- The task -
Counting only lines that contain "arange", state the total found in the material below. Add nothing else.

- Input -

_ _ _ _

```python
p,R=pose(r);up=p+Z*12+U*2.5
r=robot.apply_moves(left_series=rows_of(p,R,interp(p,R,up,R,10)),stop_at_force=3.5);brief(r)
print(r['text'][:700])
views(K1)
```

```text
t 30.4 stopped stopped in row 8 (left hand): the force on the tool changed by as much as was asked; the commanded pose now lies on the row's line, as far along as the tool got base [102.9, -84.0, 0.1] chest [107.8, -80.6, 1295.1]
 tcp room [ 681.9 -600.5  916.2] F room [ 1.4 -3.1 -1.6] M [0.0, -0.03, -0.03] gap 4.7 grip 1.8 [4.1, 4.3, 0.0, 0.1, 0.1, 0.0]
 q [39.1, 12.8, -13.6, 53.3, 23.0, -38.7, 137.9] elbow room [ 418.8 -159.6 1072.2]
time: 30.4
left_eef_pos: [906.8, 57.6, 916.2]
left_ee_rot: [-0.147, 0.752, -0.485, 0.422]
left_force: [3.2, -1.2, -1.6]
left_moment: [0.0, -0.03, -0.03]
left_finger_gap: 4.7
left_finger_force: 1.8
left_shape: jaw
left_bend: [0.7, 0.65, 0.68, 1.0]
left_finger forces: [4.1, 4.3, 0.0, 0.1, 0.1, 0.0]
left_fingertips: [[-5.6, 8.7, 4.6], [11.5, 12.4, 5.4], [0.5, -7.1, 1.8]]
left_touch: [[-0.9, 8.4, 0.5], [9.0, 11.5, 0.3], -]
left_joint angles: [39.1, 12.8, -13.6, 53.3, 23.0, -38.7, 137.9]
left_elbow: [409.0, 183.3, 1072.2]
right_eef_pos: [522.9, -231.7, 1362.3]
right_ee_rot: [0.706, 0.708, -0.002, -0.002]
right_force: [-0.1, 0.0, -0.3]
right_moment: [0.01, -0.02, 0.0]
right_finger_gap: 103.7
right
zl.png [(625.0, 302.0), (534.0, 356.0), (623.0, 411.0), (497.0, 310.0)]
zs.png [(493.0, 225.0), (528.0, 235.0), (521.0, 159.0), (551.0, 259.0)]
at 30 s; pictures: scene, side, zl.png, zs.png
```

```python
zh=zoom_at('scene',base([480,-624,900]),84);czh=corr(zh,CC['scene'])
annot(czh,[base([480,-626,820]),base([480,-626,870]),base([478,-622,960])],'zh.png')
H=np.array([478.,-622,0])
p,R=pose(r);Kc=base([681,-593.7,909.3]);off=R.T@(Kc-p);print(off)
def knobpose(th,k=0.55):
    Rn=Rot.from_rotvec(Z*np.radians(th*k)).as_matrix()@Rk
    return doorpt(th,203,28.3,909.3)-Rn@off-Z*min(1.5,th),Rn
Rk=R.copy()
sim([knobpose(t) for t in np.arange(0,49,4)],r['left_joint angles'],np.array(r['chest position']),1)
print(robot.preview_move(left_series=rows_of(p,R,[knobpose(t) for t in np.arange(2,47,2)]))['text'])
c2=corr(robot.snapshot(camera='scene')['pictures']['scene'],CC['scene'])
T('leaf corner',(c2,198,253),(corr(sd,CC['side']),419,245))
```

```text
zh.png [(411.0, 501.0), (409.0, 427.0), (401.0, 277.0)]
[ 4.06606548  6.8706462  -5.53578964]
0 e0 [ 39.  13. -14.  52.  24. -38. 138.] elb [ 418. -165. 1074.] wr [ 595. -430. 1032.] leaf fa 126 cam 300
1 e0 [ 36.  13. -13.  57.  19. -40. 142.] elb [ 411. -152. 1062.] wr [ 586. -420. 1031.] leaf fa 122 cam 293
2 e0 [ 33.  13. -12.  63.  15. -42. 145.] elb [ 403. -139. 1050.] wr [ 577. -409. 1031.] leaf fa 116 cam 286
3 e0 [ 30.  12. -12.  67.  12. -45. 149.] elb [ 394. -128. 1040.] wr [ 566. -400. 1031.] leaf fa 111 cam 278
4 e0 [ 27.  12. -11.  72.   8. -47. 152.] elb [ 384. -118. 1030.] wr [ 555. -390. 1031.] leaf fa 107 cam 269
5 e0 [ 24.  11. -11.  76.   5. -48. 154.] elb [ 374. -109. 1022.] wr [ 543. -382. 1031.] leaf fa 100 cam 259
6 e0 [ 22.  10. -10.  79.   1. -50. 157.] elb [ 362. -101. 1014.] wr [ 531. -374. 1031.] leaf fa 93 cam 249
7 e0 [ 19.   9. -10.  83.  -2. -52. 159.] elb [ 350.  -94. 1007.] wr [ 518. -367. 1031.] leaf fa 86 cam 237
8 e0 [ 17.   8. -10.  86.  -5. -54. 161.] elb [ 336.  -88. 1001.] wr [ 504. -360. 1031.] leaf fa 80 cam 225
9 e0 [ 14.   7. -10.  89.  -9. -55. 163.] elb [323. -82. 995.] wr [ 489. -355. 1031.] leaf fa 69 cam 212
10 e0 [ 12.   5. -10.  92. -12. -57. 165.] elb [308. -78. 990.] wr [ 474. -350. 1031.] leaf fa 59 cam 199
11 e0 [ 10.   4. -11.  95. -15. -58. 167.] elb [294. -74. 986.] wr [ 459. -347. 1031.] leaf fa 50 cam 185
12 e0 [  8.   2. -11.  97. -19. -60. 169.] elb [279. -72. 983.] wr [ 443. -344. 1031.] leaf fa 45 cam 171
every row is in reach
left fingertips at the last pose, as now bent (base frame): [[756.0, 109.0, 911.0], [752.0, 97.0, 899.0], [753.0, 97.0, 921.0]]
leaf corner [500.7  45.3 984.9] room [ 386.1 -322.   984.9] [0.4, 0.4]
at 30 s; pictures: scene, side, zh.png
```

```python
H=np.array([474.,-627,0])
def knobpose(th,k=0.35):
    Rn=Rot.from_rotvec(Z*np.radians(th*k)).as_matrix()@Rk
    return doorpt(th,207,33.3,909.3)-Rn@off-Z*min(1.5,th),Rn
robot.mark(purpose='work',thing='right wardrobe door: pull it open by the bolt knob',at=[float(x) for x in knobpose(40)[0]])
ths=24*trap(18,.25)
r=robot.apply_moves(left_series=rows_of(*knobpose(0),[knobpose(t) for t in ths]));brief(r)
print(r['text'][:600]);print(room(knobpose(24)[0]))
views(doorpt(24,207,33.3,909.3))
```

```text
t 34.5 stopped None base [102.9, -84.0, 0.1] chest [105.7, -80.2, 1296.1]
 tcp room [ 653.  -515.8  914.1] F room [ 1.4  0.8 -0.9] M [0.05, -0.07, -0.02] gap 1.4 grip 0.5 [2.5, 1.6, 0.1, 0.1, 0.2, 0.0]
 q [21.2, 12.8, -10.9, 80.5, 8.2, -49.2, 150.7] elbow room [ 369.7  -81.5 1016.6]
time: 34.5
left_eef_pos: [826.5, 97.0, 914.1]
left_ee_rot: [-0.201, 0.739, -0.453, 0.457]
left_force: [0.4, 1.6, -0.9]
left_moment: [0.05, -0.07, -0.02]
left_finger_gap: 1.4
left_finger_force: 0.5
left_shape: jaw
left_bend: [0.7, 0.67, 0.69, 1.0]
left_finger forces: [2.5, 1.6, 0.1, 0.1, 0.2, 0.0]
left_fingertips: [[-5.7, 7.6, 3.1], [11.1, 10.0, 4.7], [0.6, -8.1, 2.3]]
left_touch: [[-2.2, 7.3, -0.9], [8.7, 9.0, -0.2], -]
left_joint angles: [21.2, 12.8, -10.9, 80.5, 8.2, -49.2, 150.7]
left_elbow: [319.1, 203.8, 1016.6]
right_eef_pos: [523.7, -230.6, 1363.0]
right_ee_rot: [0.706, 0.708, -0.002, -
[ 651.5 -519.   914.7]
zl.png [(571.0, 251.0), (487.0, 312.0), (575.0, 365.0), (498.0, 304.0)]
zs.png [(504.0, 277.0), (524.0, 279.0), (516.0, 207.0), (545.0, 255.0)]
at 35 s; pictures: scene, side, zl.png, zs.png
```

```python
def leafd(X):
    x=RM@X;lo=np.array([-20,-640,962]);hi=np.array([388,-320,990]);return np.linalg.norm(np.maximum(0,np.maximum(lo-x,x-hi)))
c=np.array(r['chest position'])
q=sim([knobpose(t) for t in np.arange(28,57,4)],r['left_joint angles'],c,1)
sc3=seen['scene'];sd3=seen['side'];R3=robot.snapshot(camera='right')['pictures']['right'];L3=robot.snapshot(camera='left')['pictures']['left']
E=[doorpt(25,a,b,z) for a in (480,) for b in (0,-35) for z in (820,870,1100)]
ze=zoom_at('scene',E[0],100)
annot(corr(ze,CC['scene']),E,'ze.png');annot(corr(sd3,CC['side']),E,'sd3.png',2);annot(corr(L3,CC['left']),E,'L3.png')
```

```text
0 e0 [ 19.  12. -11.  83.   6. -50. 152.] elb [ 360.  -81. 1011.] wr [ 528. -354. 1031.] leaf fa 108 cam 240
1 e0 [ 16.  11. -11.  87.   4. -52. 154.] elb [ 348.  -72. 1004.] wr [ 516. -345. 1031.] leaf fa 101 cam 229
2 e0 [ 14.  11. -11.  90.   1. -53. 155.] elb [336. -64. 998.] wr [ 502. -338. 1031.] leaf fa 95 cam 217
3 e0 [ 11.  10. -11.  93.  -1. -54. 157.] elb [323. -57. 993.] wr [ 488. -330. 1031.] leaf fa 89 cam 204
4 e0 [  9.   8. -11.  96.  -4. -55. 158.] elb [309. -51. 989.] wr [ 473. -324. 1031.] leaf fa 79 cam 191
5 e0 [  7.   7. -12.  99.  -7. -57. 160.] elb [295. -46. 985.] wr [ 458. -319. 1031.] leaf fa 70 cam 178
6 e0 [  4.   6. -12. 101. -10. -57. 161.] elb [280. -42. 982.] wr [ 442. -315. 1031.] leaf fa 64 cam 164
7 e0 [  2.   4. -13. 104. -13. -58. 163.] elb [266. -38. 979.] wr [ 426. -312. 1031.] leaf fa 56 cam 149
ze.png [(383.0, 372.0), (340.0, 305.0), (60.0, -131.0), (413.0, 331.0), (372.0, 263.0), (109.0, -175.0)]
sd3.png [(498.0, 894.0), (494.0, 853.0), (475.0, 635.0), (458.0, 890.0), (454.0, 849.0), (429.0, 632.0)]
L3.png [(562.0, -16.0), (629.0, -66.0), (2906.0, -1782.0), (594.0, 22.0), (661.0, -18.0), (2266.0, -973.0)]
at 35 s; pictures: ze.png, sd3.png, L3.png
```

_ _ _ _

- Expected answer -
3